Потом ее мать вышла замуж и уехала к новому мужу в Салехард, и я сам иногда ночевал у Мары. Я стал выводить ее в „свет“ – то есть посещать с ней советские „элитные“ места, дома писателей, журналистов, композиторов, дом кино... Я даже привел ее на „Ленфильм“ и показал одному из лучших операторов киностудии Валере Федосову, который тут же подвел нас к случившемуся неподалеку Олегу Басилашвили.

„Красивая девушка“, – спокойно констатировал тогда уже очень знаменитый Басик, и я понял, что он совсем не бабник. Но бабниками были другие, – помню раненый, растерянный, несчастный взгляд одного очень известного московского актера, едва ли не главное мужское лицо советского кинематографа восьмидесятых, в кафе Дома кино, куда я однажды заглянул с Марой. Актер этот то и дело искал ее глазами, и я прекрасно понимал, что с ним творится. Я на собственной шкуре испытал это... Когда ты готов бросить все – работу, жену, семью, отречься от всего и от самого себя, упасть к ее ногам, лишь бы рядом, хоть как, хоть на карачках, хоть рабом, хоть последним дерьмом, – авось, а вдруг, а если... Гораций говорил: „Красивая женщина – это мука для глаз“. Если бы только для глаз...

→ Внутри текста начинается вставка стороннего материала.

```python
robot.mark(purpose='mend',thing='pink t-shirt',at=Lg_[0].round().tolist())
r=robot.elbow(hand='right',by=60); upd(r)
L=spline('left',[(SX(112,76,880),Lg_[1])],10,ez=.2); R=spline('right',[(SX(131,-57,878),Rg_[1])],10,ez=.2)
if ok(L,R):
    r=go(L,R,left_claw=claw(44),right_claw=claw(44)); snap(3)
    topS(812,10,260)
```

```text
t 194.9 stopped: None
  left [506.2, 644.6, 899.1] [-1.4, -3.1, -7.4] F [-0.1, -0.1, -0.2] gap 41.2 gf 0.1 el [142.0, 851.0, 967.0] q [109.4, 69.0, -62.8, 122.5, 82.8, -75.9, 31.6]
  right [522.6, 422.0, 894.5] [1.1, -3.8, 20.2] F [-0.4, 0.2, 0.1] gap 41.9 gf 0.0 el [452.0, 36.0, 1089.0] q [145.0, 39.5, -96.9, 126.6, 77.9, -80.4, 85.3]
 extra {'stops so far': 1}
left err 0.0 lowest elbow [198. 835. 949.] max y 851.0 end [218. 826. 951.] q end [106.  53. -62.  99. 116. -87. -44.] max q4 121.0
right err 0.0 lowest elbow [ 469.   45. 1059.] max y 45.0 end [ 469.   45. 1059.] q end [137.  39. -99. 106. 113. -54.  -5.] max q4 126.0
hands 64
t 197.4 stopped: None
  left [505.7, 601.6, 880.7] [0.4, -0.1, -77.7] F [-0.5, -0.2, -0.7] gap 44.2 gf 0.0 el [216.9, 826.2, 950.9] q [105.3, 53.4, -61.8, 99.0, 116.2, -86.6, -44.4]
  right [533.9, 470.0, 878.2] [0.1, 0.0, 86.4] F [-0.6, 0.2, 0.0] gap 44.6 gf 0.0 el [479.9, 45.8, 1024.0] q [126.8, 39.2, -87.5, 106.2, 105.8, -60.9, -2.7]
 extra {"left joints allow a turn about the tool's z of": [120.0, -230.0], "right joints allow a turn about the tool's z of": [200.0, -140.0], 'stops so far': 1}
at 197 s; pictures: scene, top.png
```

Она приезжала ко мне в Комарово, в Дом творчества писателей, и порой оставалась. И была зима, светило февральское солнце, и мы на лыжах мчались к Щучьему озеру, и я говорил – смотри, запоминай, такого больше не будет. И она говорила – что ты, такое будет со мной много раз! Но я оказался прав, и потом она будет писать мне коротенькие письма из Италии, в которых будут воспоминания и тоска по нашему прошлому и просьба отвечать ей. Но что ответить? Она была замужем за итальянцем, и у них рос сын. А потом от второго мужа, тоже итальянца, она родит дочь... Она получила то, что хотела. Она хотела уехать и уехала. Она сделала свою женскую карьеру, и это я занимался с ней английским, чтобы потом, пока она не выучит итальянский, ее хоть как-то понимали бы в той манящей, как звездный свет, заграничной земле.

Она уедет уже питерской топ-моделью, и я до сих пор храню кипу модных журналов, где она смотрит на меня с глянцевых обложек прекрасными чуть раскосыми глазами лани. Для топ-модели она была слишком красива, да и ее груди, бедра вылетали за стандарт.

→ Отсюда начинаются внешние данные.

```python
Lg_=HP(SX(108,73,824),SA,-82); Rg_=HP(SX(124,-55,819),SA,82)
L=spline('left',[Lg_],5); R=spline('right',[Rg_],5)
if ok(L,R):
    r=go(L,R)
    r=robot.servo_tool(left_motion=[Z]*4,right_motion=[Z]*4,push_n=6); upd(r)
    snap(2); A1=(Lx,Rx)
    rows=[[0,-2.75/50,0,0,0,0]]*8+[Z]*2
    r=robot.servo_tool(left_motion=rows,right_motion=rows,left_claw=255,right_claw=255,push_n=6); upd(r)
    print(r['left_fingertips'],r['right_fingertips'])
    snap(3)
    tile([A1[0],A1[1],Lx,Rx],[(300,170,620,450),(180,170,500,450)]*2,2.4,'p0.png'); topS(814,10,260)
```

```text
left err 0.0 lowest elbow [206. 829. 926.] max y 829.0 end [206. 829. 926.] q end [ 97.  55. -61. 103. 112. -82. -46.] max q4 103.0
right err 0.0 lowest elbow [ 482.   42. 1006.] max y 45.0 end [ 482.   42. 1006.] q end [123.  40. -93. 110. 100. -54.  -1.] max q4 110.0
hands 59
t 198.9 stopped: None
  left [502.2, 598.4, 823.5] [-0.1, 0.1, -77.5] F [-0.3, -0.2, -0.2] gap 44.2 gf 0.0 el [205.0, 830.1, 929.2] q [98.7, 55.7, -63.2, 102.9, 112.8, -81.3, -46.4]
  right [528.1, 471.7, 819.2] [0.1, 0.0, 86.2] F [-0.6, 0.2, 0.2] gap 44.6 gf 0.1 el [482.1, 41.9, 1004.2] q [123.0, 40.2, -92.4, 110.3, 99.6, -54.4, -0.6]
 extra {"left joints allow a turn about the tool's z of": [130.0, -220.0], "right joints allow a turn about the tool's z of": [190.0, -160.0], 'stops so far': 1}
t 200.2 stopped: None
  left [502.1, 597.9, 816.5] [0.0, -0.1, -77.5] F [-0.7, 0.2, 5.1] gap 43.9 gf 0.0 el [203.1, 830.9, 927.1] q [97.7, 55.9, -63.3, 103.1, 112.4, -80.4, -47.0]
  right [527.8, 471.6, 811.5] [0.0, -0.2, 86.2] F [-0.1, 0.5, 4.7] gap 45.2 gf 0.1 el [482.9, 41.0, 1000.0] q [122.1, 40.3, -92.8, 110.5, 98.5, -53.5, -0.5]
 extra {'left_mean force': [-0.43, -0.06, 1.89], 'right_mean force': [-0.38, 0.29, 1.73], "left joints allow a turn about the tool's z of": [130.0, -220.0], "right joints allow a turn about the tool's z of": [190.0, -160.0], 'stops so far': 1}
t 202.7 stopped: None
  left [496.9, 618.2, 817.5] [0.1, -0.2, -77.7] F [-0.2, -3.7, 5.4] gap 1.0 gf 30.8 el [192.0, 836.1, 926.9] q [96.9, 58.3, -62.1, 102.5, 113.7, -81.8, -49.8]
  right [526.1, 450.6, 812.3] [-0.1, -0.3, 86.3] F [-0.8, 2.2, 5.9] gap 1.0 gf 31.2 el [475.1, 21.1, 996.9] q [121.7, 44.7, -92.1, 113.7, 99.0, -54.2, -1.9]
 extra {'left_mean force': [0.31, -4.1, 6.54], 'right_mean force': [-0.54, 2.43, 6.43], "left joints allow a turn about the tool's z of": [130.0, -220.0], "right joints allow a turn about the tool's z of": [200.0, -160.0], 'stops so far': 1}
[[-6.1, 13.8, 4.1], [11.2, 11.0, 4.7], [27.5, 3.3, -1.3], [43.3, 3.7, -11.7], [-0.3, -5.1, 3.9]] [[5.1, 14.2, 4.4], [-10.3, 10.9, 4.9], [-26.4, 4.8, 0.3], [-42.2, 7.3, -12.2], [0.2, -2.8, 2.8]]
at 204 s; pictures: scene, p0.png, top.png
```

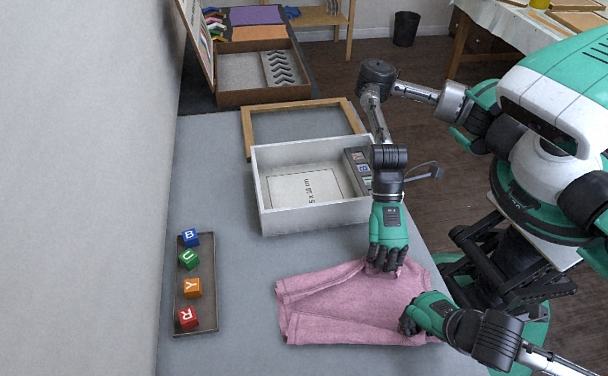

Не раз она говорила, что я „главный человек“ в ее жизни. Но меня она не любила, разве что уважала. Или ценила. Или пользовалась мной. Любить для нее было далеко не самое важное. Может, она вообще никого никогда не любила. Хотя от природы была добра, отзывчива, но вместе с тем повелительна, авторитарна, с четким практическим умом, просчитывавшим ходы, как компьютерные шахматы. Чувства ей были даны скорее не для любви, а для занятий любовью. И она никогда не путала одно с другим. Из нее получилась бы отличная шпионка.